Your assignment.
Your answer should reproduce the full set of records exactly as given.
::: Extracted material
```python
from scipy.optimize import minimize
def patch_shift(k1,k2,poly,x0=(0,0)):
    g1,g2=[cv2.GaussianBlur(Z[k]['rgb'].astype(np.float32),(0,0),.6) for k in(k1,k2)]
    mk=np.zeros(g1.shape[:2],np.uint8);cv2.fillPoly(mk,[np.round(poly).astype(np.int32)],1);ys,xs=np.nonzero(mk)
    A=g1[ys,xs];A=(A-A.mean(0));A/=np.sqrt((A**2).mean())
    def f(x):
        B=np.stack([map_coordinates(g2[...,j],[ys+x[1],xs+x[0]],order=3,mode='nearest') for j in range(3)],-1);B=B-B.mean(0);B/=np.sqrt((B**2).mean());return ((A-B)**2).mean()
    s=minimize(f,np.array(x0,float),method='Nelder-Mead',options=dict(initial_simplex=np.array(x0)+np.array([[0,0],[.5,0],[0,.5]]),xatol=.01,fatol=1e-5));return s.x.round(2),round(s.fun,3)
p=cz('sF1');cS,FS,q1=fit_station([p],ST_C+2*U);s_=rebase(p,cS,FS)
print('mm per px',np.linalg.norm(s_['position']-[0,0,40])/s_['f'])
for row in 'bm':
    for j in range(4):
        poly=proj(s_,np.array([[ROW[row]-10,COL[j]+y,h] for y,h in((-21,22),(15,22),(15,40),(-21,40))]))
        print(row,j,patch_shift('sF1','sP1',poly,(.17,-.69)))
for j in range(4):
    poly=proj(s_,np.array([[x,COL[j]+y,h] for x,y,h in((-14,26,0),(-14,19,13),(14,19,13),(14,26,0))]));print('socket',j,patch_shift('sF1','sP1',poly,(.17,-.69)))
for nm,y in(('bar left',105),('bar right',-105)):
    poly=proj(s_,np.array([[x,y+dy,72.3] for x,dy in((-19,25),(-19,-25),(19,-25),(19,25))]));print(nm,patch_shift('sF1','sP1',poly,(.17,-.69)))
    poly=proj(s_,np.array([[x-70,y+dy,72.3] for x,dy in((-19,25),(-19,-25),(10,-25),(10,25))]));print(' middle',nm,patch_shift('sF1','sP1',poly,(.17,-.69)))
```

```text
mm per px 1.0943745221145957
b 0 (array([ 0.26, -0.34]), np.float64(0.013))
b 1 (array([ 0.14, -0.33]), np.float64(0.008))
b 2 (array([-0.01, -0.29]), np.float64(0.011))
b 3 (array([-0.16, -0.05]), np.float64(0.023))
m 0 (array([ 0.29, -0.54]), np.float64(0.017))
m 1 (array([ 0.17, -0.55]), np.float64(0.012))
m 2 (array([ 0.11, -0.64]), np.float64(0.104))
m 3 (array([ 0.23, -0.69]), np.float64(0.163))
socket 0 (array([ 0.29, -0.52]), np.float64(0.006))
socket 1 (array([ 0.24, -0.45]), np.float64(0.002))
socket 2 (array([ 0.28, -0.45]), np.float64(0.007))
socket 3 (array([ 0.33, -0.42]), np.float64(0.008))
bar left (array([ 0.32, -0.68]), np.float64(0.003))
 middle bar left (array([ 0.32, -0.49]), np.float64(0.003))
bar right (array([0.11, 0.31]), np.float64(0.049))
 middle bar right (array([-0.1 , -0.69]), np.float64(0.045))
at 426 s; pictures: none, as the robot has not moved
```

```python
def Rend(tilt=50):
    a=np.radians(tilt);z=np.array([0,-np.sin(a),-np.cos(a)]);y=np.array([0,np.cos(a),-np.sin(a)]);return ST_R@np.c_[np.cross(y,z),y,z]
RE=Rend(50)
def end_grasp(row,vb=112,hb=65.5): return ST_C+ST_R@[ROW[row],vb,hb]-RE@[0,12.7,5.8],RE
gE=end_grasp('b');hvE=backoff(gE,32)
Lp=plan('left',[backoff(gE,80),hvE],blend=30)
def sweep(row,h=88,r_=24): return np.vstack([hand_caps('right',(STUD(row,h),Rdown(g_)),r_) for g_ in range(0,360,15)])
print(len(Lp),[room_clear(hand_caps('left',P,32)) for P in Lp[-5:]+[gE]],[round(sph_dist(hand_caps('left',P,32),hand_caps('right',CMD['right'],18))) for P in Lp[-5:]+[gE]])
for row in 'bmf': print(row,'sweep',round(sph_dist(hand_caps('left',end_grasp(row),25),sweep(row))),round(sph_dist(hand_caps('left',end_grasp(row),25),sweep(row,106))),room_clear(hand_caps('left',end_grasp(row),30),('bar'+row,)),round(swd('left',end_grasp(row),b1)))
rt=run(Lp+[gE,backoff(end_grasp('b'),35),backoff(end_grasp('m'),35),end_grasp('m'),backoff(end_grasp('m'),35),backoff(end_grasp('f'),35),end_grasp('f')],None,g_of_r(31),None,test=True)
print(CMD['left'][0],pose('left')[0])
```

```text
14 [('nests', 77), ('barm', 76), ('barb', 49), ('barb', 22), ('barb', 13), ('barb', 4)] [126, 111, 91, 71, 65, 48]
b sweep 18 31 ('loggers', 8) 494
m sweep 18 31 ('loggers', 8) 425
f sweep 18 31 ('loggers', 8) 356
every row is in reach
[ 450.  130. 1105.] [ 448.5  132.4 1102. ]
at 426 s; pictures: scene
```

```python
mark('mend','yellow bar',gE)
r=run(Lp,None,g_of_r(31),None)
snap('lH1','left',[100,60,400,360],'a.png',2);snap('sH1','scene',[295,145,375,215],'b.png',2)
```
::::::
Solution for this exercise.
```python
from scipy.optimize import minimize
def patch_shift(k1,k2,poly,x0=(0,0)):
    g1,g2=[cv2.GaussianBlur(Z[k]['rgb'].astype(np.float32),(0,0),.6) for k in(k1,k2)]
    mk=np.zeros(g1.shape[:2],np.uint8);cv2.fillPoly(mk,[np.round(poly).astype(np.int32)],1);ys,xs=np.nonzero(mk)
    A=g1[ys,xs];A=(A-A.mean(0));A/=np.sqrt((A**2).mean())
    def f(x):
        B=np.stack([map_coordinates(g2[...,j],[ys+x[1],xs+x[0]],order=3,mode='nearest') for j in range(3)],-1);B=B-B.mean(0);B/=np.sqrt((B**2).mean());return ((A-B)**2).mean()
    s=minimize(f,np.array(x0,float),method='Nelder-Mead',options=dict(initial_simplex=np.array(x0)+np.array([[0,0],[.5,0],[0,.5]]),xatol=.01,fatol=1e-5));return s.x.round(2),round(s.fun,3)
p=cz('sF1');cS,FS,q1=fit_station([p],ST_C+2*U);s_=rebase(p,cS,FS)
print('mm per px',np.linalg.norm(s_['position']-[0,0,40])/s_['f'])
for row in 'bm':
    for j in range(4):
        poly=proj(s_,np.array([[ROW[row]-10,COL[j]+y,h] for y,h in((-21,22),(15,22),(15,40),(-21,40))]))
        print(row,j,patch_shift('sF1','sP1',poly,(.17,-.69)))
for j in range(4):
    poly=proj(s_,np.array([[x,COL[j]+y,h] for x,y,h in((-14,26,0),(-14,19,13),(14,19,13),(14,26,0))]));print('socket',j,patch_shift('sF1','sP1',poly,(.17,-.69)))
for nm,y in(('bar left',105),('bar right',-105)):
    poly=proj(s_,np.array([[x,y+dy,72.3] for x,dy in((-19,25),(-19,-25),(19,-25),(19,25))]));print(nm,patch_shift('sF1','sP1',poly,(.17,-.69)))
    poly=proj(s_,np.array([[x-70,y+dy,72.3] for x,dy in((-19,25),(-19,-25),(10,-25),(10,25))]));print(' middle',nm,patch_shift('sF1','sP1',poly,(.17,-.69)))
```

```text
mm per px 1.0943745221145957
b 0 (array([ 0.26, -0.34]), np.float64(0.013))
b 1 (array([ 0.14, -0.33]), np.float64(0.008))
b 2 (array([-0.01, -0.29]), np.float64(0.011))
b 3 (array([-0.16, -0.05]), np.float64(0.023))
m 0 (array([ 0.29, -0.54]), np.float64(0.017))
m 1 (array([ 0.17, -0.55]), np.float64(0.012))
m 2 (array([ 0.11, -0.64]), np.float64(0.104))
m 3 (array([ 0.23, -0.69]), np.float64(0.163))
socket 0 (array([ 0.29, -0.52]), np.float64(0.006))
socket 1 (array([ 0.24, -0.45]), np.float64(0.002))
socket 2 (array([ 0.28, -0.45]), np.float64(0.007))
socket 3 (array([ 0.33, -0.42]), np.float64(0.008))
bar left (array([ 0.32, -0.68]), np.float64(0.003))
 middle bar left (array([ 0.32, -0.49]), np.float64(0.003))
bar right (array([0.11, 0.31]), np.float64(0.049))
 middle bar right (array([-0.1 , -0.69]), np.float64(0.045))
at 426 s; pictures: none, as the robot has not moved
```

```python
def Rend(tilt=50):
    a=np.radians(tilt);z=np.array([0,-np.sin(a),-np.cos(a)]);y=np.array([0,np.cos(a),-np.sin(a)]);return ST_R@np.c_[np.cross(y,z),y,z]
RE=Rend(50)
def end_grasp(row,vb=112,hb=65.5): return ST_C+ST_R@[ROW[row],vb,hb]-RE@[0,12.7,5.8],RE
gE=end_grasp('b');hvE=backoff(gE,32)
Lp=plan('left',[backoff(gE,80),hvE],blend=30)
def sweep(row,h=88,r_=24): return np.vstack([hand_caps('right',(STUD(row,h),Rdown(g_)),r_) for g_ in range(0,360,15)])
print(len(Lp),[room_clear(hand_caps('left',P,32)) for P in Lp[-5:]+[gE]],[round(sph_dist(hand_caps('left',P,32),hand_caps('right',CMD['right'],18))) for P in Lp[-5:]+[gE]])
for row in 'bmf': print(row,'sweep',round(sph_dist(hand_caps('left',end_grasp(row),25),sweep(row))),round(sph_dist(hand_caps('left',end_grasp(row),25),sweep(row,106))),room_clear(hand_caps('left',end_grasp(row),30),('bar'+row,)),round(swd('left',end_grasp(row),b1)))
rt=run(Lp+[gE,backoff(end_grasp('b'),35),backoff(end_grasp('m'),35),end_grasp('m'),backoff(end_grasp('m'),35),backoff(end_grasp('f'),35),end_grasp('f')],None,g_of_r(31),None,test=True)
print(CMD['left'][0],pose('left')[0])
```

```text
14 [('nests', 77), ('barm', 76), ('barb', 49), ('barb', 22), ('barb', 13), ('barb', 4)] [126, 111, 91, 71, 65, 48]
b sweep 18 31 ('loggers', 8) 494
m sweep 18 31 ('loggers', 8) 425
f sweep 18 31 ('loggers', 8) 356
every row is in reach
[ 450.  130. 1105.] [ 448.5  132.4 1102. ]
at 426 s; pictures: scene
```

```python
mark('mend','yellow bar',gE)
r=run(Lp,None,g_of_r(31),None)
snap('lH1','left',[100,60,400,360],'a.png',2);snap('sH1','scene',[295,145,375,215],'b.png',2)
```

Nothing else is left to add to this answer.